In a clear indication of Malawi’s improving foreign exchange reserves, the country’s balance of payments, as measured by the change in net official reserves, shifted to a surplus in the second quarter.
The country had a surplus of $92.8 million (K67.8 billion) during the second quarter of 2018 from a deficit of $98.9 million (K71.4 billion) in the previous quarter, central bank has said.
According to the bank’s quarterly Financial and Economic Review released on Wednesday, the positive balance was partly supported by an increase in official capital inflows.
The Reserve Bank of Malawi (RBM) recorded at $29.8 million official capital inflows including a $16.0 million injection from the International Monetary Fund under the Extended Credit Facility (ECF) programme.
The improvement in foreign reserves swung import cover to 3.6 months from 3.2 months in the previous quarter.
While the fiscal deficit—the difference between the government’s expenditures and its revenues (excluding the money it borrowed)—shrank to K27.7 billion, from a deficit of K76.4 billion recorded in the preceding quarter.
In a similar period in 2017, government operations recorded a deficit of K23.1 billion. The overall fiscal deficit for the review period represented 0.5 percent of the gross domestic product (GDP).

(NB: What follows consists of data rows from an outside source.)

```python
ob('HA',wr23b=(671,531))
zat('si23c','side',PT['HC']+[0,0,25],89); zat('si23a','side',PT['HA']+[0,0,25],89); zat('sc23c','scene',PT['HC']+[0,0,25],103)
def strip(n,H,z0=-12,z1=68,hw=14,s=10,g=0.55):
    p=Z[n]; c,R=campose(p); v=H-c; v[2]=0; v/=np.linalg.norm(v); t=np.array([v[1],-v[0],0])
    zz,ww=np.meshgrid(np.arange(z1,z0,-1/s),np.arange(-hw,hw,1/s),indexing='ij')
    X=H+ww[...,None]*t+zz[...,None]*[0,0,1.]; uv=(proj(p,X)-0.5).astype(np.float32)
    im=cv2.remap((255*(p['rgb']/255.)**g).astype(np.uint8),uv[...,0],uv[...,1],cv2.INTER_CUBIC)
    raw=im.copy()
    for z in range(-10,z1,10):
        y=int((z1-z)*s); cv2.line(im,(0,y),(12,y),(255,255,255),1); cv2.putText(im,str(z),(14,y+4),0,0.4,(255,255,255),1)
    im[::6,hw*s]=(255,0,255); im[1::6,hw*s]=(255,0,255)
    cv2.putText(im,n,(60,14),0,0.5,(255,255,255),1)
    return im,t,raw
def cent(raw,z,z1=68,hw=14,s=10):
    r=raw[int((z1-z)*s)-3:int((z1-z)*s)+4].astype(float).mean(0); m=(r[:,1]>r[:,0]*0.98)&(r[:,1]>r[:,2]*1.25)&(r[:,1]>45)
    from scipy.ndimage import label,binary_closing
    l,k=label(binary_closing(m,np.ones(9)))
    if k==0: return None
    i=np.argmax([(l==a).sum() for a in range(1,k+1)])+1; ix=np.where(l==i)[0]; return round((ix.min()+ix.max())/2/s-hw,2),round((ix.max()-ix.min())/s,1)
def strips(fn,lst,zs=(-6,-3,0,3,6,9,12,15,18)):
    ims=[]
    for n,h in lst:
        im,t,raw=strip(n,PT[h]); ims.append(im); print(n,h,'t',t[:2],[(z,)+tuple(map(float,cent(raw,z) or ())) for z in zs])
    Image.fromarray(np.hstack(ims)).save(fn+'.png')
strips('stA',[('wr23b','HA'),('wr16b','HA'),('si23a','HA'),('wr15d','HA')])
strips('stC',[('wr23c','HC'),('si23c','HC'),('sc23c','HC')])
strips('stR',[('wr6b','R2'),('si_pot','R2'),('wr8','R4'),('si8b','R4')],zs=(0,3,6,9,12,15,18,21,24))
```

The positive performance of the economy, the reports shows, has had a positive bearing on the Malawi kwacha which has remained broadly stable against all major currencies of its major trading partners during the period under review.
“Against the United States dollar, the local currency traded at K730.73 at the end of the review period,” reads the report in part.
Exports registered a marginal decrease of 2.1 percent from the previous quarter to hit $261.2 million. The decline was on account of a downtick in the trading of agricultural commodities, the report shows.
“On the contrary, imports were projected to grow by 1.6 percent to $723.9 million during the quarter under review. As a result, trade balance was estimated at a deficit of $462.6 million from $445.9 million in the preceding quarter. The position was lower than a deficit of $511.1 million recorded in a corresponding quarter of 2017,” the report reads in part.
On the domestic front, RBM maintains that real GDP is projected to grow by 4.0 percent in 2018 from an estimated growth of 5.1 percent in 2017.
The bank says the decline is as a result of low agriculture production due to dry spells and fall army worms experienced in some parts of the country.
Headline inflation registered an average of 9.1 percent during the second quarter of 2018 from an average of 8.6 percent in the preceding quarter.
“At this level, however, the rate was lower than that of 12.8 percent registered in the corresponding quarter of 2017,” the bank said.